La compagnie veut rattraper son retard sur le court et moyen courrier low cost. « Les dirigeants n’ont pas du tout anticipé le phénomène, se souvient Valérie Barca, qui a travaillé durant dix ans comme économiste au CCE d’Air France. Ils nous expliquaient avec une grande arrogance que le low cost ne pourrait ni avoir une clientèle d’affaires, ni faire du long-courrier. Ils se sont plantés sur les deux tableaux : avec la crise de 2008, de plus en plus d’entreprises ont choisi des compagnies comme Esay Jet et Ryanair, tandis que des compagnies du Golfe comme Emirates offrent désormais du long-courrier très compétitif. »

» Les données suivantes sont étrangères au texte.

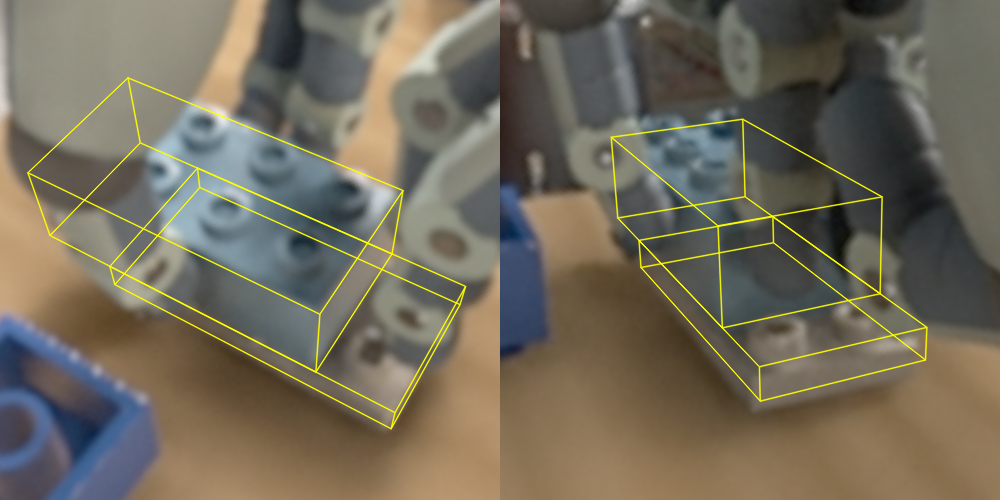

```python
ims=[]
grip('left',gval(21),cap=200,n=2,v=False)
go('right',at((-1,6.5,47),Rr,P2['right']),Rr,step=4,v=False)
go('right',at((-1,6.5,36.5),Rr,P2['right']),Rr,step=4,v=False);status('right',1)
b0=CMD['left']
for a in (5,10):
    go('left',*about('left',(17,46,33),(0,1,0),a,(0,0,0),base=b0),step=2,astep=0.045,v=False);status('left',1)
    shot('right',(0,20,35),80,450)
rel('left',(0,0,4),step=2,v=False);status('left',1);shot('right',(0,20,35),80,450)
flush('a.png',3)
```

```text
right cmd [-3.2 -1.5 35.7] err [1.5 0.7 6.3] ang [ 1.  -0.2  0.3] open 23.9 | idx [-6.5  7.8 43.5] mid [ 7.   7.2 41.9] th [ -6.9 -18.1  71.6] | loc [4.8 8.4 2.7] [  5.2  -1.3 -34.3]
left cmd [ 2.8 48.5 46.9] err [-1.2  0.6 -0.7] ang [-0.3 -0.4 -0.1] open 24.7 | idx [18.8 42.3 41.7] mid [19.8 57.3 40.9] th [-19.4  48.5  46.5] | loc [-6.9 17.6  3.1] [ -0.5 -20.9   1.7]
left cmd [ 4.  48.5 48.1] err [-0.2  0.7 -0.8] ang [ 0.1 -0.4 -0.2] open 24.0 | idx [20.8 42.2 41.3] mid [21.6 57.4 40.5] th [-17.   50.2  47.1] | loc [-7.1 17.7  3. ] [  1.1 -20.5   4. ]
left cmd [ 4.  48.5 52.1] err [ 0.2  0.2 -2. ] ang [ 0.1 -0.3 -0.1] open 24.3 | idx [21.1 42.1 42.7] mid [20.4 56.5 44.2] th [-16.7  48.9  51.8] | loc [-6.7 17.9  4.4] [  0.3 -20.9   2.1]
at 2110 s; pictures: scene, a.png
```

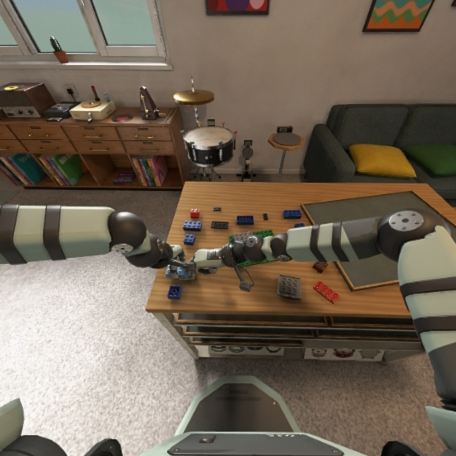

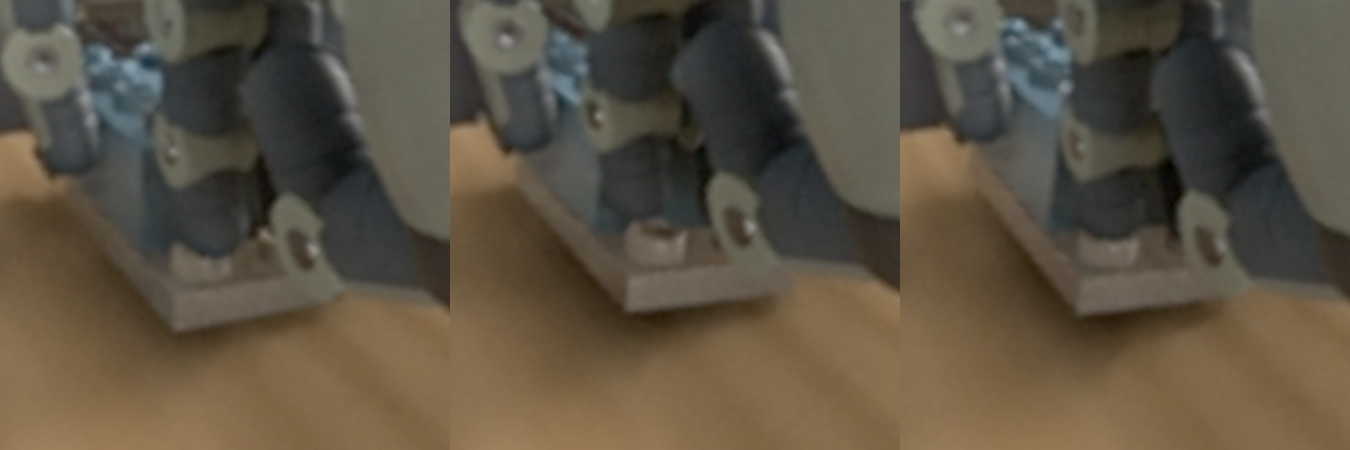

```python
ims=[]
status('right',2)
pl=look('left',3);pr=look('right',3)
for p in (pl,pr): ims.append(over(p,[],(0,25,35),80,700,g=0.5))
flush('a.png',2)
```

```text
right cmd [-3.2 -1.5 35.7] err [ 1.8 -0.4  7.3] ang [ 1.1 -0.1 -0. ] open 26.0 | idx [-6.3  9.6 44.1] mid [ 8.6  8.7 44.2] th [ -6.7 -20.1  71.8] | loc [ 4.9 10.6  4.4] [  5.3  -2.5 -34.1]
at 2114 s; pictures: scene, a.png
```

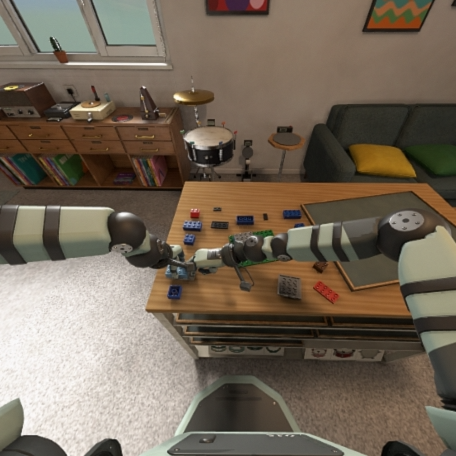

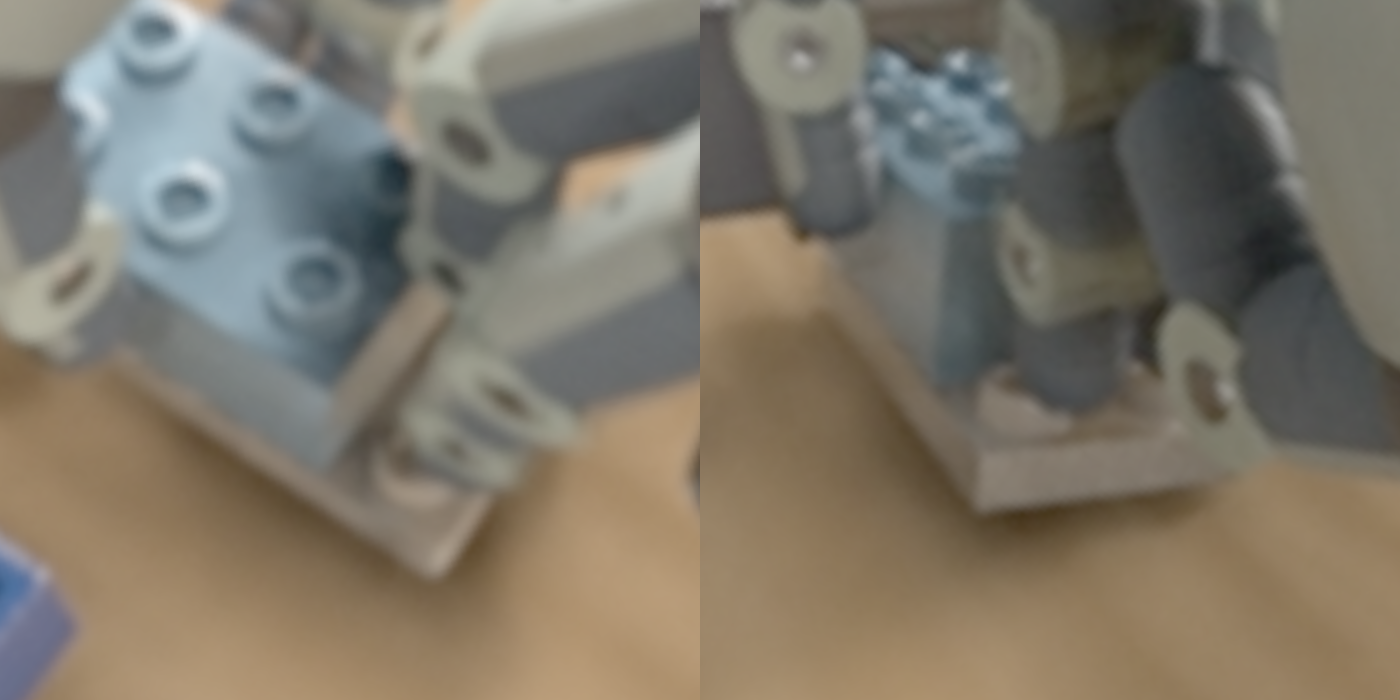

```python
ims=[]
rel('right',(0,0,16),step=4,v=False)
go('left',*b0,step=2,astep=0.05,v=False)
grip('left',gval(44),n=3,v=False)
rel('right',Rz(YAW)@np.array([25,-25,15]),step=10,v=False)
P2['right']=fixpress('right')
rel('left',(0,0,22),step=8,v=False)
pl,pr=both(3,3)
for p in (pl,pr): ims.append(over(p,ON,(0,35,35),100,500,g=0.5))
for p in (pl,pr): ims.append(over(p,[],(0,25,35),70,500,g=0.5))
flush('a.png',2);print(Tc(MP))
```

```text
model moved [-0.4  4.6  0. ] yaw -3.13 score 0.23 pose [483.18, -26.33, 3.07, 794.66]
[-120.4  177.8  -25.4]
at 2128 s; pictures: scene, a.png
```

Il est vrai que, par rapport à d’autres pays européens comme l’Allemagne, le modèle low cost est arrivé relativement tard en France, où il ne concerne pour l’instant que 20% des vols, contre 45% en moyenne en Europe. Ceci notamment « en raison de l’existence du TGV, qui a longtemps répondu à une demande de voyages à moindre coût dans des conditions de temps de trajet comparables à l’avion, poursuit l’économiste. Mais lorsque le prix des TGV a commencé à augmenter dans les années 2000, ce sont Easy Jet et Ryanair qui en ont profité pour récupérer cette demande. »

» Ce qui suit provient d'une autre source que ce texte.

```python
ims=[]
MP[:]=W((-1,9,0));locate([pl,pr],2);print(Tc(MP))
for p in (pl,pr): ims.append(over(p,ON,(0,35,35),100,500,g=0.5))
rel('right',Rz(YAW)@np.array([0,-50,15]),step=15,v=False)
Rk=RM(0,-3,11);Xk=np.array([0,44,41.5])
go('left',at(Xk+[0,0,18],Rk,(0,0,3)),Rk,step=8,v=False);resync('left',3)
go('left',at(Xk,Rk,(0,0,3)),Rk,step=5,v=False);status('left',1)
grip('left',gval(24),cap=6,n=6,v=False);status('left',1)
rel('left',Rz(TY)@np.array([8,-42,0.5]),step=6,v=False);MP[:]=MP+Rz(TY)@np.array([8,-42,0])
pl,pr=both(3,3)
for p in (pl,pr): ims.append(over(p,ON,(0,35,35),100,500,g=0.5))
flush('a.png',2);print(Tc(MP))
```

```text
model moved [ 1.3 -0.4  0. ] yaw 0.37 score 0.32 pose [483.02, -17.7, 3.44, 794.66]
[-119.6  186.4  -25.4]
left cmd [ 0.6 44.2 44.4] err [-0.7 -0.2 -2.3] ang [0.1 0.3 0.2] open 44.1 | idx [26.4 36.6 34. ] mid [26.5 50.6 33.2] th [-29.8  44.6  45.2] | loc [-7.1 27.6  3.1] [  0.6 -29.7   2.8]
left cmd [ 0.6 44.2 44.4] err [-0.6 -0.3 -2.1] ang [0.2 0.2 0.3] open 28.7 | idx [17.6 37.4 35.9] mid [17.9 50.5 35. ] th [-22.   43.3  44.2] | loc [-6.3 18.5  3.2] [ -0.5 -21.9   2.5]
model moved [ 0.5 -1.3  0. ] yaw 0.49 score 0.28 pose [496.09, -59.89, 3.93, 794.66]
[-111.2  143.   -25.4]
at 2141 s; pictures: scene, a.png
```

Comment la direction entend-elle développer son modèle low cost ?

Au terme du plan de restructuration, la marque Air France ne se chargera plus que des vols long-courrier, a priori les plus rentables, tandis que sa filiale Hop ! s’occupera des vols domestiques n’alimentant pas le hub de Roissy. Quant aux vols européens destinés à la clientèle "loisirs", ils reviendront à Transavia. Lancée en 2007, cette filiale fournissait surtout des vols charters (c’est à dire des vols ponctuels ou saisonniers affrétés par un tour opérateur). Elle est désormais appelée à se transformer en véritable compagnie low cost, capable de concurrencer les géants EasyJet et Ryanair.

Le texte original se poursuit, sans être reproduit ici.